When Rosie received that fateful email in 2011, ending her relationship, she felt that the show had to go on.

“I talk in the book about a gig that I did on the evening that I had got dumped and how I thought about cancelling the gig, because I didn’t think I was in a fit state to try and be funny to a roomful of strangers,” she says. “Actually it was one of the most magical gigs ever, because there was certain freshness, a certain vulnerability to it.

“Yes, I had to rewrite a lot of my jokes on the hoof and say, ‘God, well, this one doesn’t work anymore’, and so I had to rewrite the script.

“I think there’s a lot to be learned from how comedy and laughter can be healing, particularly if you’re sharing something and feel seen. And I do think now there’s a lot more discussion about break-ups and about heartbreak and about recovering and there’s a lot of stigma being smashed around the idea of being single, you know, particularly for women.
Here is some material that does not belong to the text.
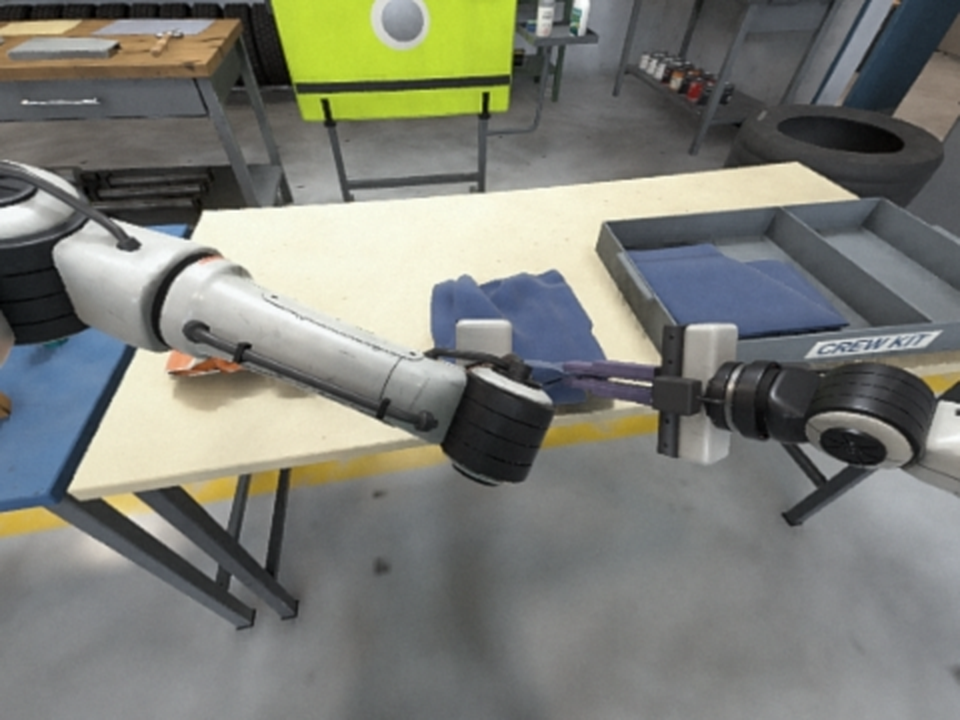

“That was always seen as something terrible or shameful, whatever your sexual orientation, if you were left ‘on the shelf’ as it were, you know, that’s because no one wanted you, rather than you’d actually made a choice that you quite liked being on your own and kind of wanted to choose yourself for a while.
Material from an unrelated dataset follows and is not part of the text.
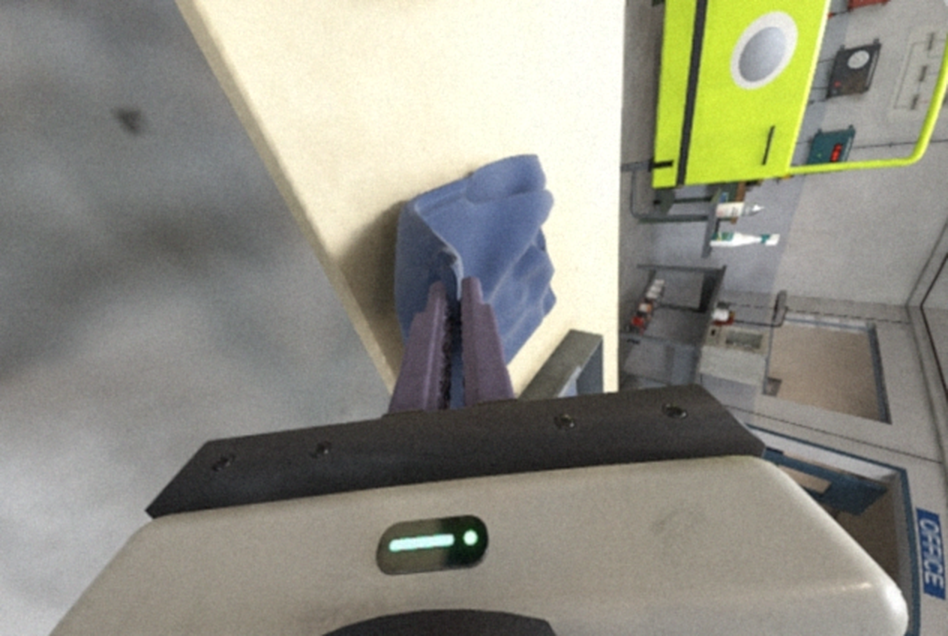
“I think it’s really interesting how we now see more and more people talking about break-ups and reinvention after other kinds of losses as well and a sort of personal growth and transformation.

“But I do feel, when I started my trilogy of shows about love and relationships and then The Breakup Monologues podcast a few years ago, it still felt like something we didn’t talk about a lot, it felt like something where we went away and licked our wounds on our own in private.”
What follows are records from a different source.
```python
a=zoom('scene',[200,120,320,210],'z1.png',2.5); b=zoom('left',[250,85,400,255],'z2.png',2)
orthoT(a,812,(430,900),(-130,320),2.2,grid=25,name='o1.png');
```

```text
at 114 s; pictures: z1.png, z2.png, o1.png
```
Now in the process of writing her first book of fiction, Rosie is quite happy to have shared some personal insights into her love life.

“There’s tons of things that are universal, I just think it’s important for me to be kind of out there about who I am.

“So many books are written by straight white men from a straight white male perspective, whereas lots of women, lots of heterosexual women friends of mine, have said, ‘Oh my god, it’s really refreshing to read about lesbian relationships and how that works’.

“And I thought it would be really easy just going out with another woman but, actually, it’s just as complicated and human beings are really messy, aren’t they?”

People are welcome to bring their copies of The Breakup Monologues along to the Honk! gig for signing, says Rosie.

“I just hope to see people there and obviously if anyone has bought the book ahead of time, I will be happy to sign a fun message, perhaps even dedicate it to someone’s ex.

“I have been asked to write messages to people’s ex-partners and I’ve been responsible apparently for brokering some kind of, you know, friendships between exes and healing some old wounds for people when they’ve both read my book and shared it between them. So maybe I can bring some healing ex relationship therapy to Henley.”

• Honk! Henley is at the Relais Henley on Monday, September 23 at 7.30pm. Also on the bill with Rosie Wilby are comedians Tadiwa Mahlunge, Jin Hao Li and Victoria Smith. Tickets cost from £11.55 from linktr.ee/honkhot The Breakup Monologues book is available from linktr.ee/breakup
monologues and the podcast is on Apple Podcasts.